DataFog is an open-source DevSecOps platform that lets you scan and redact Personally Identifiable Information (PII) out of your Generative AI applications.

### What problem are we solving?

**Context**

The primary use case today is Retrieval Augmented Generation (RAG) systems. As a refresher, RAG systems operate by retrieving information from a custom knowledge base—constructed by you or your team—and leverage this information, either by directly citing the files in a response or inferred through the model's responses. This knowledge base is assembled through a deliberate process, which involves uploading files into a workflow.
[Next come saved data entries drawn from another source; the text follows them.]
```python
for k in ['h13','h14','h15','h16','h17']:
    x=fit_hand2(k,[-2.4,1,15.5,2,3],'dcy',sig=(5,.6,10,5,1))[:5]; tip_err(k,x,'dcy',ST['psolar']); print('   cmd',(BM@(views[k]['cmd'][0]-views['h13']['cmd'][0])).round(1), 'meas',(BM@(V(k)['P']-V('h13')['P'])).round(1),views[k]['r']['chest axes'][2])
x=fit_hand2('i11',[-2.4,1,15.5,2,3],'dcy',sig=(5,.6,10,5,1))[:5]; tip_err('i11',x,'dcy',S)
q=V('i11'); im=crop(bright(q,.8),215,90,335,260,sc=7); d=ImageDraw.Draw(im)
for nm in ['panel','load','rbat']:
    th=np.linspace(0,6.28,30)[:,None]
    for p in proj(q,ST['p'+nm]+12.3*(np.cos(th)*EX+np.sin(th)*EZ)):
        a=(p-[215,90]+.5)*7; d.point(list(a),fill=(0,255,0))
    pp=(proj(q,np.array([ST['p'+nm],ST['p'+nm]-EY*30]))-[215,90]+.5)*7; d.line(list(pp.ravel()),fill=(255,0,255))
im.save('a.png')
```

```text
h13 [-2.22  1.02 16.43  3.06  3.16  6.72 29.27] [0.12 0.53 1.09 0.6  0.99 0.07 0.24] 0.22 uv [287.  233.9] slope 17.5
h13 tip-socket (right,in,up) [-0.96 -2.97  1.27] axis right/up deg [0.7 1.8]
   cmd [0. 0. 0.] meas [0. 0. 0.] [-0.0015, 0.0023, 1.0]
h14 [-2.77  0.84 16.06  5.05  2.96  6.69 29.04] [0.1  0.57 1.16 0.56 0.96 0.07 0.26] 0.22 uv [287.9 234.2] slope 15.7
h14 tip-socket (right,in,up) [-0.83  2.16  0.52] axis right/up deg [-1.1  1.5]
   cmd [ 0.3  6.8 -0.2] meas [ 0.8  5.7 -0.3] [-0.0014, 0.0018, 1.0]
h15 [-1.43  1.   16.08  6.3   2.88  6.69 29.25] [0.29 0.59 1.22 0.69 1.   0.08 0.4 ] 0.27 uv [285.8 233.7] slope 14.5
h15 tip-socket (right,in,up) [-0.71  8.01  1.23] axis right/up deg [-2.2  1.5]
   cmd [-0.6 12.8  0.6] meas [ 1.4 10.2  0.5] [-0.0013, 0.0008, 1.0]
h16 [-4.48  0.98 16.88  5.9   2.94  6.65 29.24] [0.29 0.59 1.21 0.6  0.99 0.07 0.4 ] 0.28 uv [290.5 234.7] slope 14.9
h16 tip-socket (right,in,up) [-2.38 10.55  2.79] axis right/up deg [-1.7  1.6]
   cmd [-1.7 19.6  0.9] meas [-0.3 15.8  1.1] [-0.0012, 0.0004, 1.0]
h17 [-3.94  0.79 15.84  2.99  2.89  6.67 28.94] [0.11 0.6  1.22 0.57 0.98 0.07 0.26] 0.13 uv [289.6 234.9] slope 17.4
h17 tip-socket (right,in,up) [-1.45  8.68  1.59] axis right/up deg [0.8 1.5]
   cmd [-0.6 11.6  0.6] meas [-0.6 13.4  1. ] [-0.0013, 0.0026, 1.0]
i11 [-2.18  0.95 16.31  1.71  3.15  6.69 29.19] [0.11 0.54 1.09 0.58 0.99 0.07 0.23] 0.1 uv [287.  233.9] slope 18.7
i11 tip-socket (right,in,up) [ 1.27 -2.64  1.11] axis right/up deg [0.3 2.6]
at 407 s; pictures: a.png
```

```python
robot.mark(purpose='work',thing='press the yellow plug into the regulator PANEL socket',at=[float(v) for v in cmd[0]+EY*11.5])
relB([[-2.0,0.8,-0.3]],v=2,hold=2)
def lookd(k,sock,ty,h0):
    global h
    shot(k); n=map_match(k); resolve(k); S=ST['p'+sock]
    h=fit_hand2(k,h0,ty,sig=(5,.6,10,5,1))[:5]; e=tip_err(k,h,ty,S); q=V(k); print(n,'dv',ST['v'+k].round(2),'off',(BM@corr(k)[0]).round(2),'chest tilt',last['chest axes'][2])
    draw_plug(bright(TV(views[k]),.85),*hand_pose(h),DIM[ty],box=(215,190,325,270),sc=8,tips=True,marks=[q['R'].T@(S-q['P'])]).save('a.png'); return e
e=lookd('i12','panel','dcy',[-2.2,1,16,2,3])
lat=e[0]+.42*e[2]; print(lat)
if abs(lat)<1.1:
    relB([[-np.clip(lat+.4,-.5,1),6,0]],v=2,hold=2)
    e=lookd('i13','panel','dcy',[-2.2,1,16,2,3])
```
These files are then segmented into logical information blocks and tagged according to their contextual significance. There are a thousand ways to add nuance to this characterization, but this suffices for the vast majority of cases!

**Problem**

How do you keep:

- Customer PII
- Employee PII
- Sensitive company information pertaining to org changes or restructurings
- Pending M&A activity
- Conversations with external counsel on material corporate matters (i.e. product recall, etc)
- and more

from entering a Generative AI environment in the first place? What you need is a tool to scan and redact your RAG-bound documents based on your organization or team needs.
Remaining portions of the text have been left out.